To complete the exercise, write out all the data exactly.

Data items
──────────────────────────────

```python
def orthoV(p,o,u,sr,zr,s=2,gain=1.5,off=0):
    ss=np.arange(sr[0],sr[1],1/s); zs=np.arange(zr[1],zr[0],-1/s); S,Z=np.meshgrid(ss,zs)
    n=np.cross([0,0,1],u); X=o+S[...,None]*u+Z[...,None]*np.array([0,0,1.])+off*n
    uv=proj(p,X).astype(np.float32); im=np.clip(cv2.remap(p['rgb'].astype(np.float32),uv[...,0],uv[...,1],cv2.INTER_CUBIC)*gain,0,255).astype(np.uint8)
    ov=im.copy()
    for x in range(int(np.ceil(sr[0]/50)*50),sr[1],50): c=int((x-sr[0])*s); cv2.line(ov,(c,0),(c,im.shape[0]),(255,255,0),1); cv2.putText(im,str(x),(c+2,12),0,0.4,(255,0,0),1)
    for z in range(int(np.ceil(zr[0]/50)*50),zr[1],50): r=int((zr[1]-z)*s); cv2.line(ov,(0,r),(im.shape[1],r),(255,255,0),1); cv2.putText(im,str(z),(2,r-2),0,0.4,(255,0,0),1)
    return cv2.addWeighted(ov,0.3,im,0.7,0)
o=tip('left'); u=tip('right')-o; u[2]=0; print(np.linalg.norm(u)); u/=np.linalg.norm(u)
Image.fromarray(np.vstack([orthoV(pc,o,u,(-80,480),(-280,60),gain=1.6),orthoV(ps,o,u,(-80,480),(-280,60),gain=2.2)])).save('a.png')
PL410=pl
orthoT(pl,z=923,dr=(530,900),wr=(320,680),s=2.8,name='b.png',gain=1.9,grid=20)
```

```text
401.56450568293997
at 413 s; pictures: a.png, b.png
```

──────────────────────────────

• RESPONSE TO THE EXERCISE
```python
def orthoV(p,o,u,sr,zr,s=2,gain=1.5,off=0):
    ss=np.arange(sr[0],sr[1],1/s); zs=np.arange(zr[1],zr[0],-1/s); S,Z=np.meshgrid(ss,zs)
    n=np.cross([0,0,1],u); X=o+S[...,None]*u+Z[...,None]*np.array([0,0,1.])+off*n
    uv=proj(p,X).astype(np.float32); im=np.clip(cv2.remap(p['rgb'].astype(np.float32),uv[...,0],uv[...,1],cv2.INTER_CUBIC)*gain,0,255).astype(np.uint8)
    ov=im.copy()
    for x in range(int(np.ceil(sr[0]/50)*50),sr[1],50): c=int((x-sr[0])*s); cv2.line(ov,(c,0),(c,im.shape[0]),(255,255,0),1); cv2.putText(im,str(x),(c+2,12),0,0.4,(255,0,0),1)
    for z in range(int(np.ceil(zr[0]/50)*50),zr[1],50): r=int((zr[1]-z)*s); cv2.line(ov,(0,r),(im.shape[1],r),(255,255,0),1); cv2.putText(im,str(z),(2,r-2),0,0.4,(255,0,0),1)
    return cv2.addWeighted(ov,0.3,im,0.7,0)
o=tip('left'); u=tip('right')-o; u[2]=0; print(np.linalg.norm(u)); u/=np.linalg.norm(u)
Image.fromarray(np.vstack([orthoV(pc,o,u,(-80,480),(-280,60),gain=1.6),orthoV(ps,o,u,(-80,480),(-280,60),gain=2.2)])).save('a.png')
PL410=pl
orthoT(pl,z=923,dr=(530,900),wr=(320,680),s=2.8,name='b.png',gain=1.9,grid=20)
```

```text
401.56450568293997
at 413 s; pictures: a.png, b.png
```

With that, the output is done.